Das israelische Recht sieht die Todesstrafe vor. Sie wurde bisher nur einmal vollstreckt: 1962 gegen Adolf Eichmann wegen „Verbrechen gegen das jüdische Volk“.

Bei einem Kondolenzbesuch unmittelbar nach der Tat im Juli sprach sich auch Ministerpräsident Benjamin Netanjahu für die Todesstrafe aus. „Meine Position als Ministerpräsident in einem solchen Fall bei einem Mörder mit so niederen Motiven ist, dass er hingerichtet werden muss.

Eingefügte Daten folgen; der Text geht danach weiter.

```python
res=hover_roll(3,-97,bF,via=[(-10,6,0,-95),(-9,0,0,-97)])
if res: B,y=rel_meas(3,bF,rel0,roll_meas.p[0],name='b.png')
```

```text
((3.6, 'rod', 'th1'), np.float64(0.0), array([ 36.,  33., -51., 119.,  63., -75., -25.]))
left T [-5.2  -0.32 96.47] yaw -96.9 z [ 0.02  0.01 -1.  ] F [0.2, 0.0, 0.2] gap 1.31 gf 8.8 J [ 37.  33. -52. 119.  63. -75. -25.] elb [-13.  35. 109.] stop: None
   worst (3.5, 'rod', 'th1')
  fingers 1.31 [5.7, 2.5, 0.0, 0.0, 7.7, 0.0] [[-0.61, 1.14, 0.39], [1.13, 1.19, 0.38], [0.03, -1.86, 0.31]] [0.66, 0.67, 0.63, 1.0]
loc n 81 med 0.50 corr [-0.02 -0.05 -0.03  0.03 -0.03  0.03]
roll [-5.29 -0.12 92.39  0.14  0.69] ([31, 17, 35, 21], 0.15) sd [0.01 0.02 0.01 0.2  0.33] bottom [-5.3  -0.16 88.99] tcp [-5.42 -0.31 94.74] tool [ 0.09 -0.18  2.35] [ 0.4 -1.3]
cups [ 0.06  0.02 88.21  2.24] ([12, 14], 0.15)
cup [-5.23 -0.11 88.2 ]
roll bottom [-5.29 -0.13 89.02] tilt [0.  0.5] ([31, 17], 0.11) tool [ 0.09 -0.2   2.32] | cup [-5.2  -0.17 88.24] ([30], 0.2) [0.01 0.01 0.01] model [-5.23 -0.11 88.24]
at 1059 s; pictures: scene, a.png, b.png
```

Wir brauchen es einfach nicht, dass er weiter lacht“, so Netanjahu. Israels sephardischer Oberrabbiner Jitzhak Josef erklärte laut der Online-Zeitung „Ynet-News“: „Wenn wir wissen, dass ein Terrorist kam, um das jüdische Volk zu verletzen, müssen wir ihn töten, nicht nur verwunden.“

In einer Umfrage des Israel Democracy Institute von Anfang August sprachen sich rund 70 Prozent der Israelis für die Todesstrafe gegen Palästinenser aus, die „der Ermordung israelischer Zivilisten aus nationalistischen Gründen für schuldig befunden wurden“.